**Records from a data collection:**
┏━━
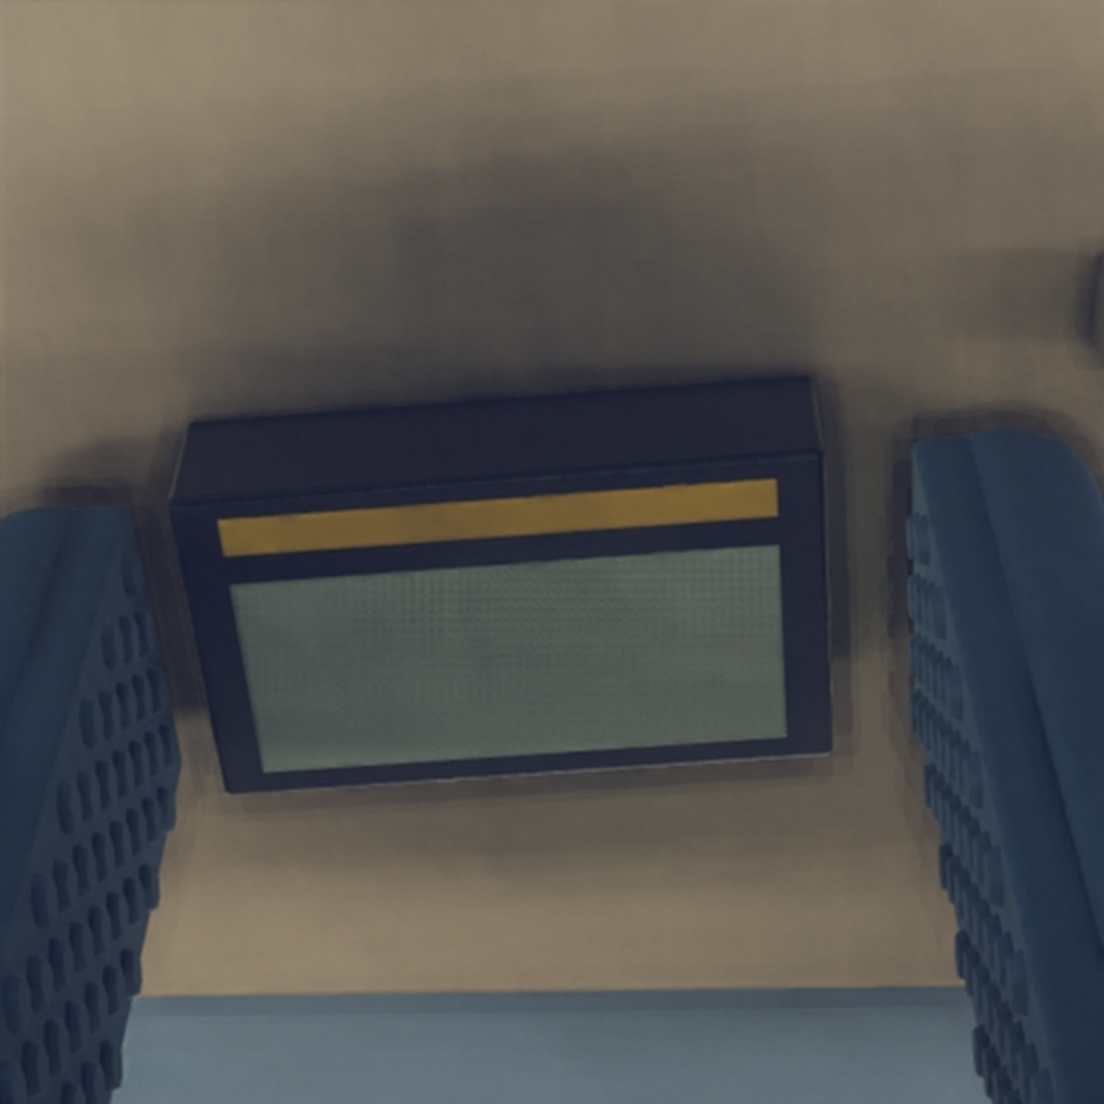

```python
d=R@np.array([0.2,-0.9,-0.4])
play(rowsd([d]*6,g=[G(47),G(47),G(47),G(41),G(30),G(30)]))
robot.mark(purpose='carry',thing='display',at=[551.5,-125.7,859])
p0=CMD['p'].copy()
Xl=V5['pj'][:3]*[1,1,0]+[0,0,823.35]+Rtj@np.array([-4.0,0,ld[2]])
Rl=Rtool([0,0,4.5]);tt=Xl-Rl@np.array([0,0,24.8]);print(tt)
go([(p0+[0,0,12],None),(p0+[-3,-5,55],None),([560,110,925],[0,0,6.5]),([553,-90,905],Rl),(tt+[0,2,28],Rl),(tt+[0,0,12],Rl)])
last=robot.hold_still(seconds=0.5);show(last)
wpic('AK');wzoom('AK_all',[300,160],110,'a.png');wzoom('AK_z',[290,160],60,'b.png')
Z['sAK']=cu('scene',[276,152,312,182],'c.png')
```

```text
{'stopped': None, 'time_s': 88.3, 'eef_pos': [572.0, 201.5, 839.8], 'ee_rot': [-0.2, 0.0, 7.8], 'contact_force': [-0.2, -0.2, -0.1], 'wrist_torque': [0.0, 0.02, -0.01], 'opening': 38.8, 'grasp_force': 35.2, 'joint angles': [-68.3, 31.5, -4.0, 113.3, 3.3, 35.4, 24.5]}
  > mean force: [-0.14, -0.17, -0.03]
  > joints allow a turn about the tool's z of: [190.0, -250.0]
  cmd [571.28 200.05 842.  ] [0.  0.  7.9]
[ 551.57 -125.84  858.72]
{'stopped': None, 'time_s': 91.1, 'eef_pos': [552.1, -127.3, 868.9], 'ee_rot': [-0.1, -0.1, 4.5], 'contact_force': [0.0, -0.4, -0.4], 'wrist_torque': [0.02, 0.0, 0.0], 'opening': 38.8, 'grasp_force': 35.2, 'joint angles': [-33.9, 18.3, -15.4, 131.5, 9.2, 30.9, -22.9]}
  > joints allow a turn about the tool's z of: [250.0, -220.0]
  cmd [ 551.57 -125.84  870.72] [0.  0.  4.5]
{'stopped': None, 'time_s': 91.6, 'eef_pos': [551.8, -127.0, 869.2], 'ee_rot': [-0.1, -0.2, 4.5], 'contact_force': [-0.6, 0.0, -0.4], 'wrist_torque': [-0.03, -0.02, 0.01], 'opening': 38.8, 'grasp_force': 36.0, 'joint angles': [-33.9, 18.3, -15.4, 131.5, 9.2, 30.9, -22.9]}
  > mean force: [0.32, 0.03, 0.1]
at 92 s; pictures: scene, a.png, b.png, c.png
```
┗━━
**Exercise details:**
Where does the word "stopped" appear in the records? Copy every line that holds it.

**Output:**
{'stopped': None, 'time_s': 88.3, 'eef_pos': [572.0, 201.5, 839.8], 'ee_rot': [-0.2, 0.0, 7.8], 'contact_force': [-0.2, -0.2, -0.1], 'wrist_torque': [0.0, 0.02, -0.01], 'opening': 38.8, 'grasp_force': 35.2, 'joint angles': [-68.3, 31.5, -4.0, 113.3, 3.3, 35.4, 24.5]}
{'stopped': None, 'time_s': 91.1, 'eef_pos': [552.1, -127.3, 868.9], 'ee_rot': [-0.1, -0.1, 4.5], 'contact_force': [0.0, -0.4, -0.4], 'wrist_torque': [0.02, 0.0, 0.0], 'opening': 38.8, 'grasp_force': 35.2, 'joint angles': [-33.9, 18.3, -15.4, 131.5, 9.2, 30.9, -22.9]}
{'stopped': None, 'time_s': 91.6, 'eef_pos': [551.8, -127.0, 869.2], 'ee_rot': [-0.1, -0.2, 4.5], 'contact_force': [-0.6, 0.0, -0.4], 'wrist_torque': [-0.03, -0.02, 0.01], 'opening': 38.8, 'grasp_force': 36.0, 'joint angles': [-33.9, 18.3, -15.4, 131.5, 9.2, 30.9, -22.9]}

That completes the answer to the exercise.